Notes on … Michael Heath
The Spectator has just published a book entitled ‘Best of Notes on… From kippers to jeans and everything in between’.
Illustrated by ‘legendary cartoonist’ Michael Heath, subjects range from Land Rovers and toffee apples to corkscrews and cocaine. Writers include the likes of Rod Liddle, James Delingpole, Julie Burchill, Ben Fogle, Prue Leith and many more, including my son, Ruari.
The editors could have included his thoughtful, even elegiac, ‘Notes On … the delightful melancholy of an antiques shop’. Instead they chose another piece in which he describes trying to roll the perfect cigarette!
Anyway, talking of Michael Heath, I was going to write about him last week (but forgot) because The Spectator organised a dinner to celebrate his 90th birthday which fell on October 13. The dinner was on Thursday, three days later, which, by coincidence, was the day we wanted to organise a Forest event at the same venue – 6 Old Queen Street, Westminster.
When I made enquiries, six weeks ago, I was told it was unavailable on October 16 because of another booking, so when I subsequently received an email inviting me, as a Spectator subscriber, to ‘Michael Heath’s 90th birthday dinner’ at 6 Old Queen Street on October 16, I put two and two together.
With the promise of ‘chilled champagne and other fine wines from Pol Roger’ it sounded like a splendid evening.
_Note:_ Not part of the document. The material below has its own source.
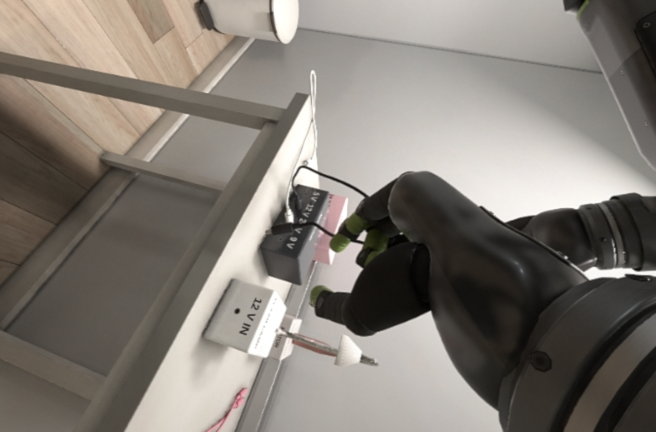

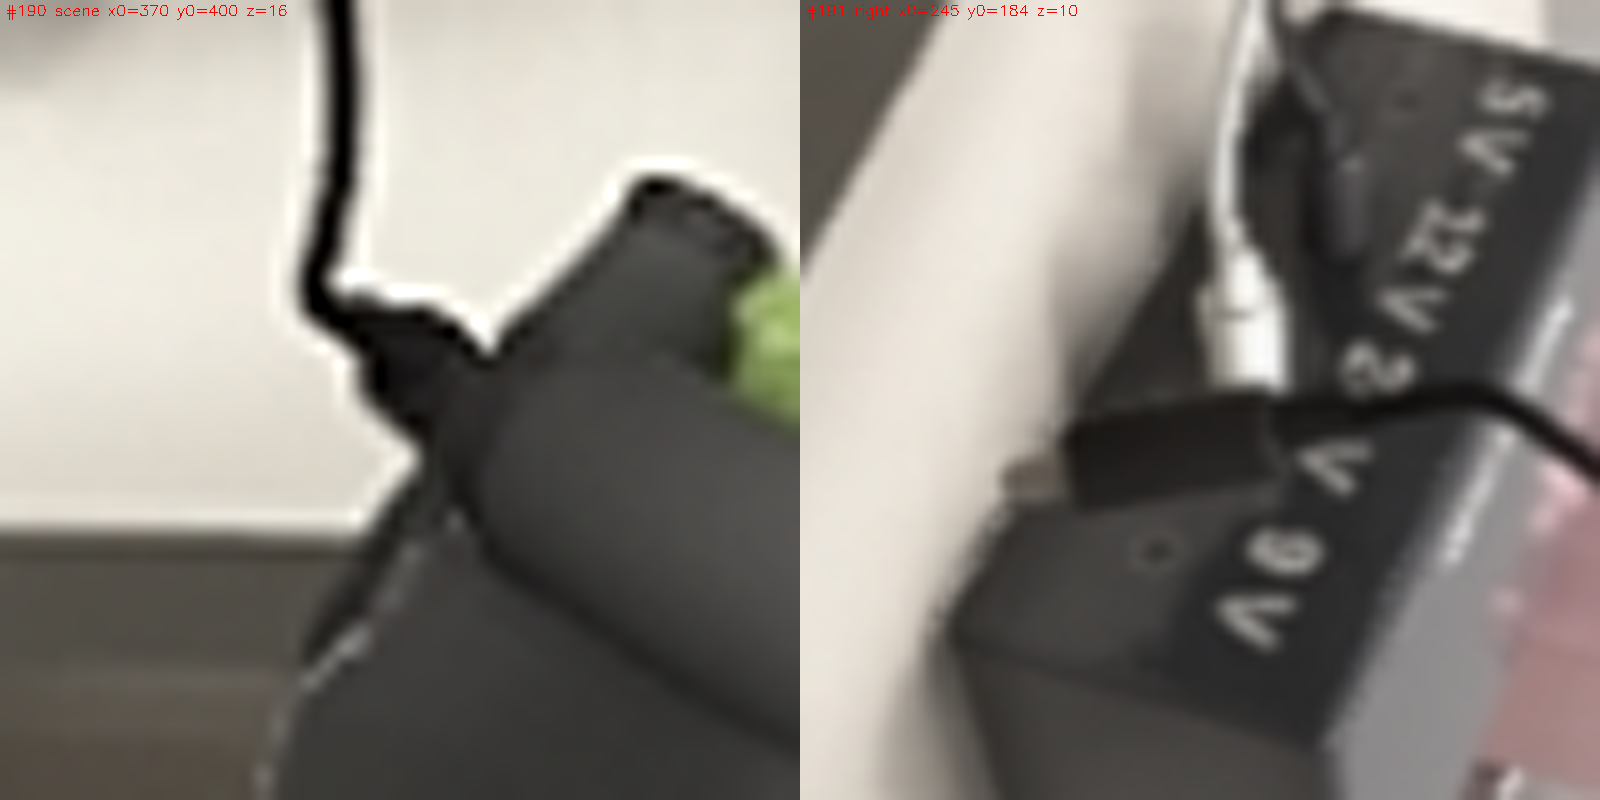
Unfortunately tickets cost £250 each, and even with the inclusion of a ‘limited print of the invitation illustration that Michael will sign for you on the night’, it seemed quite steep so I couldn’t really justify the expense.
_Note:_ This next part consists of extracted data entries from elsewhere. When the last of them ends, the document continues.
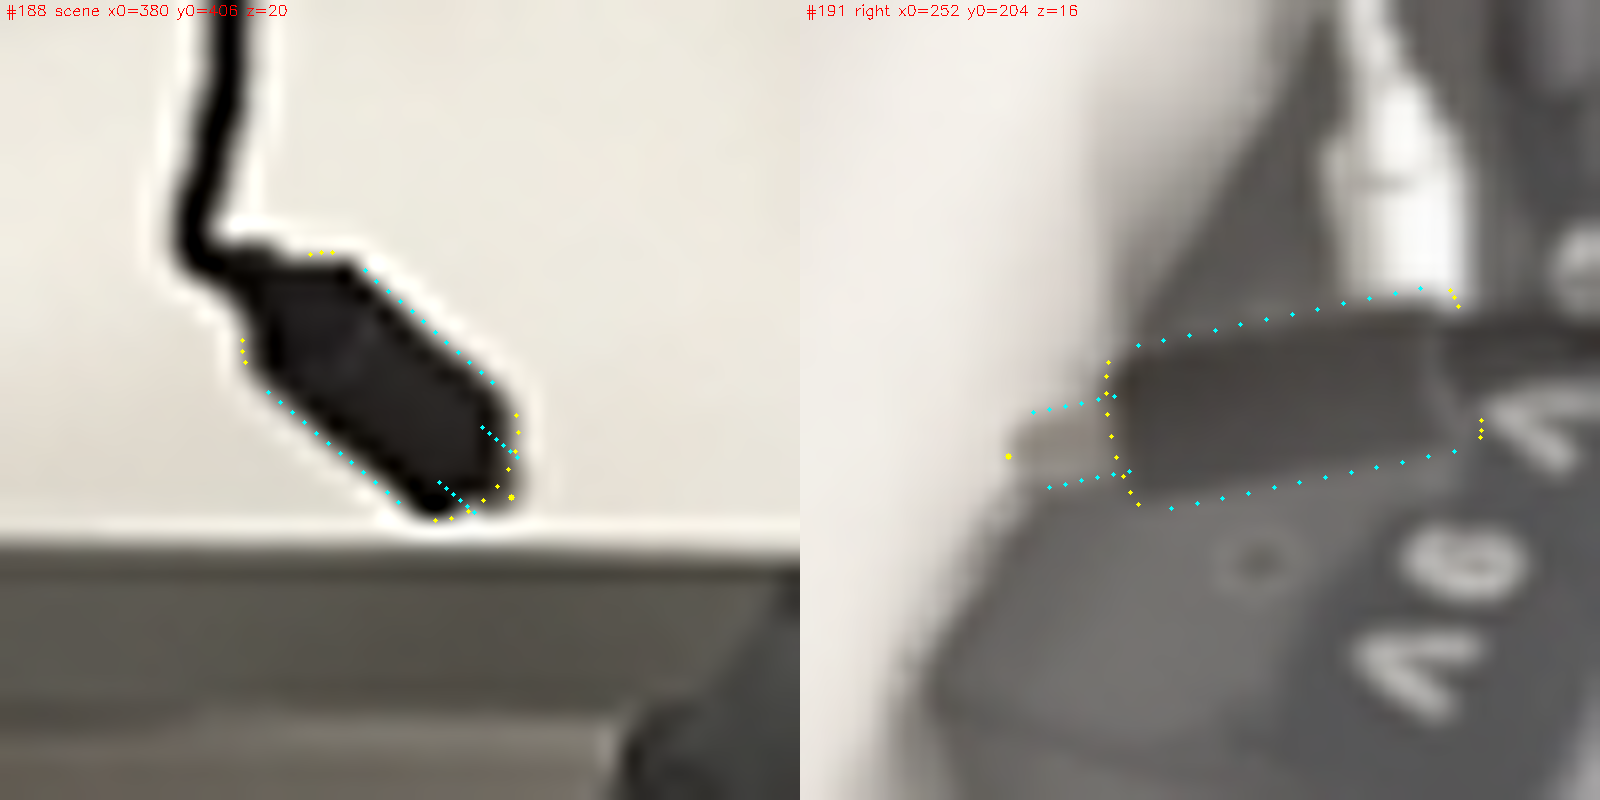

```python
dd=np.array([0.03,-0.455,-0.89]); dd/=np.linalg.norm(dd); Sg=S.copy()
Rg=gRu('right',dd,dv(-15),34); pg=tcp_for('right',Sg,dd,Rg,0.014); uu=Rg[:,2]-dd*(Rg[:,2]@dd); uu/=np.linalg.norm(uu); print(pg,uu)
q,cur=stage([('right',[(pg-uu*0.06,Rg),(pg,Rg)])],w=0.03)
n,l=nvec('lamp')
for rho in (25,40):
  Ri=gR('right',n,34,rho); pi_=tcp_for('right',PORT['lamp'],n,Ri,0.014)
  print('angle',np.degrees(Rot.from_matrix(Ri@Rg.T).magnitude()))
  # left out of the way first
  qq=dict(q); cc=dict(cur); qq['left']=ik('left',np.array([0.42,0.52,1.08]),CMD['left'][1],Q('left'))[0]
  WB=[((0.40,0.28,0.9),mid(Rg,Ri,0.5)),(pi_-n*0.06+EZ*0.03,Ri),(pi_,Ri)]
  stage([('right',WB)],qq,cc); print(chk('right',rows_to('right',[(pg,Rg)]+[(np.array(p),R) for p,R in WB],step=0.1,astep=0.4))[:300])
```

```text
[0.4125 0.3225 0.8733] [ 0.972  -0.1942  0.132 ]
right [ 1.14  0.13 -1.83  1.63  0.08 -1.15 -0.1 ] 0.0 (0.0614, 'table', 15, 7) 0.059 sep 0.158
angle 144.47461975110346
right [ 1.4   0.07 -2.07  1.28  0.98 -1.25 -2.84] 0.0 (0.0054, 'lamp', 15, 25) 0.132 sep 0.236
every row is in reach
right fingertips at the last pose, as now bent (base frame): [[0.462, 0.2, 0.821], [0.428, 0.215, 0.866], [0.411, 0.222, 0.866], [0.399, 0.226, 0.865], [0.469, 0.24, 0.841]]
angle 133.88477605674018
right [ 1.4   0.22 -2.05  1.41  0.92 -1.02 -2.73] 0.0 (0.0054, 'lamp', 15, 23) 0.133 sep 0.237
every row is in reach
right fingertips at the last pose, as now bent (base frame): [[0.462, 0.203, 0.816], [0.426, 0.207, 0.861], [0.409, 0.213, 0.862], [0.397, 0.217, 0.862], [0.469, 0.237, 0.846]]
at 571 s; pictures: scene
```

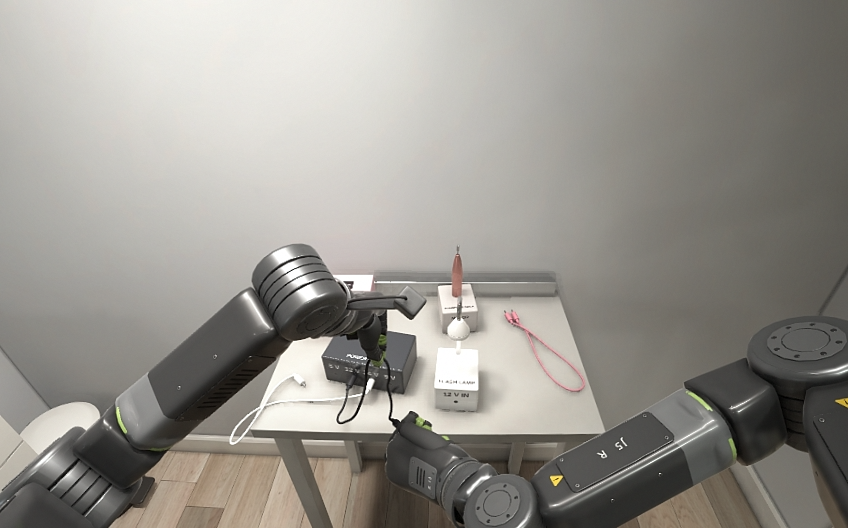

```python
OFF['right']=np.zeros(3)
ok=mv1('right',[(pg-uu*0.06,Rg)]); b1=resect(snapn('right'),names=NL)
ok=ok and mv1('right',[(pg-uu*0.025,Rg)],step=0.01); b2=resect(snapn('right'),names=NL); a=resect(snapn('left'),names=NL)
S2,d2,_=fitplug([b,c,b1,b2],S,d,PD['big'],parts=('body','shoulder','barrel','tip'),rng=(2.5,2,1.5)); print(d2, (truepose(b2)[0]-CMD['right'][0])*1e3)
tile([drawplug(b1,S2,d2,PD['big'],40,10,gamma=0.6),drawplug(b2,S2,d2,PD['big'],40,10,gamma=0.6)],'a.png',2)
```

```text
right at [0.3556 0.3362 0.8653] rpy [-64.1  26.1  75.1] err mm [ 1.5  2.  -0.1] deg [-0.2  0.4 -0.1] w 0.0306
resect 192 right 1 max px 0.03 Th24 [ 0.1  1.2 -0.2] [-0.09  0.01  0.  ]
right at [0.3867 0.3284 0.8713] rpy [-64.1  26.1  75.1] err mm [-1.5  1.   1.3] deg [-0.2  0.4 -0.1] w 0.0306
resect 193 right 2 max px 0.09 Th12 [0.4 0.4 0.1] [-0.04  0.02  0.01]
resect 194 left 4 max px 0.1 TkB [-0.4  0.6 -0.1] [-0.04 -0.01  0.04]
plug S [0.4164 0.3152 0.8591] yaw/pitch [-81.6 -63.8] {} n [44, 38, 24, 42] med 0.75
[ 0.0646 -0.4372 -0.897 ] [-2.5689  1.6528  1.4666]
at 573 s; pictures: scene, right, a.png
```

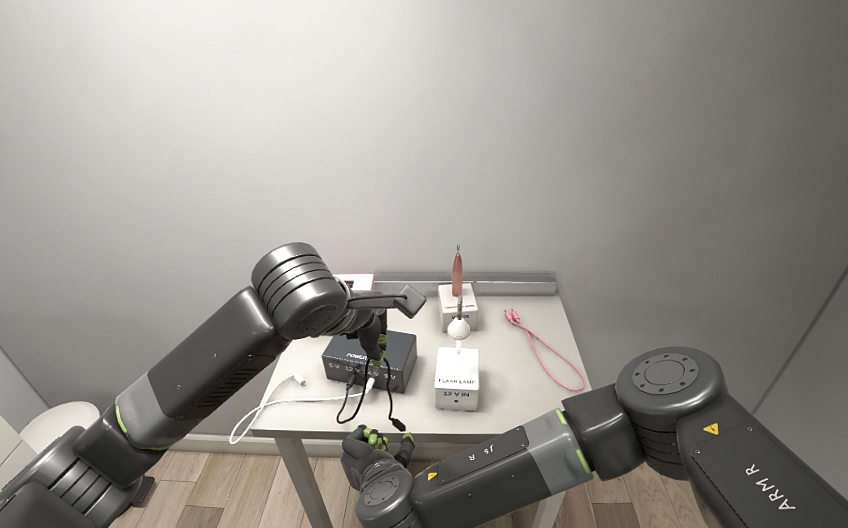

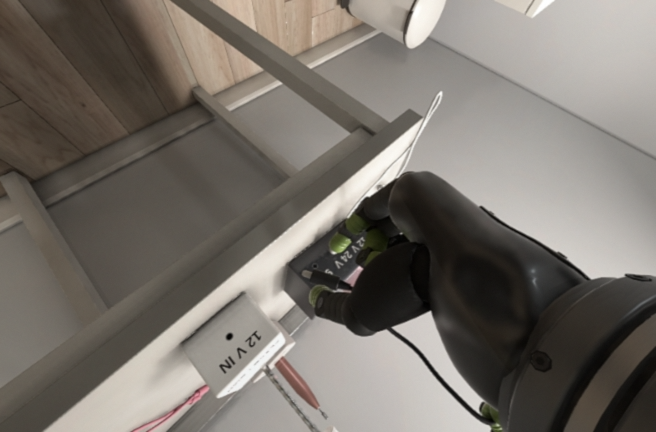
That said, I do remember Michael phoning the old Forest office in Palace Street, Westminster, 20 years ago and we had a brief chat – what about, I can’t remember – but it must have been something to do with smoking because, in the 1990s, one of several strip cartoons he drew was The Outlaw which is described as a ‘short lived strip set in the year 2000, where Michael Common is "the last person to smoke in England”’.
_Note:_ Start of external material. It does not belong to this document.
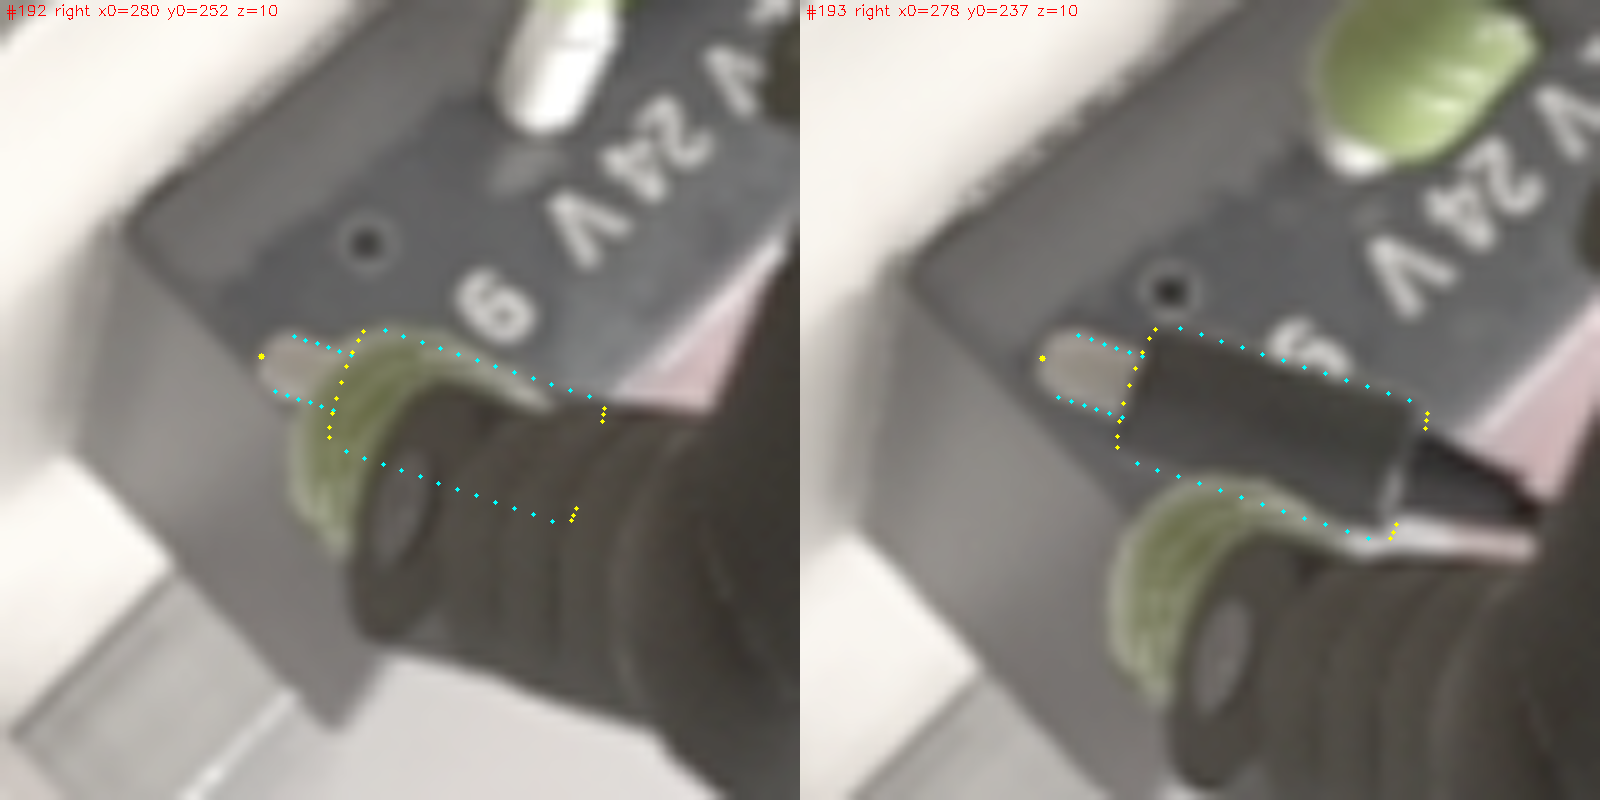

In 2009, writing for The Spectator, Alex Massie commented that, ‘The Outlaw, Michael Heath's brilliant Spectator cartoon strip about the last remaining smoker, becomes ever more prescient.’
If you’re interested in his long and successful career, more biographical notes can be found here, on the University of Kent’s website which also hosts ‘Britain’s Cartoon Archive’.
You should also read a hugely evocative article, published by The Spectator in 2018, that features a conversation between Heath and Christopher Howse, author of Soho in the Eighties: ‘Last week, in the editor’s office, they remembered a vanished world.’
See: Remembering Soho: a conversation of debauchery, drunks and Francis Bacon
‘Best of Notes on…’ is available in bookshops or online. Enjoy.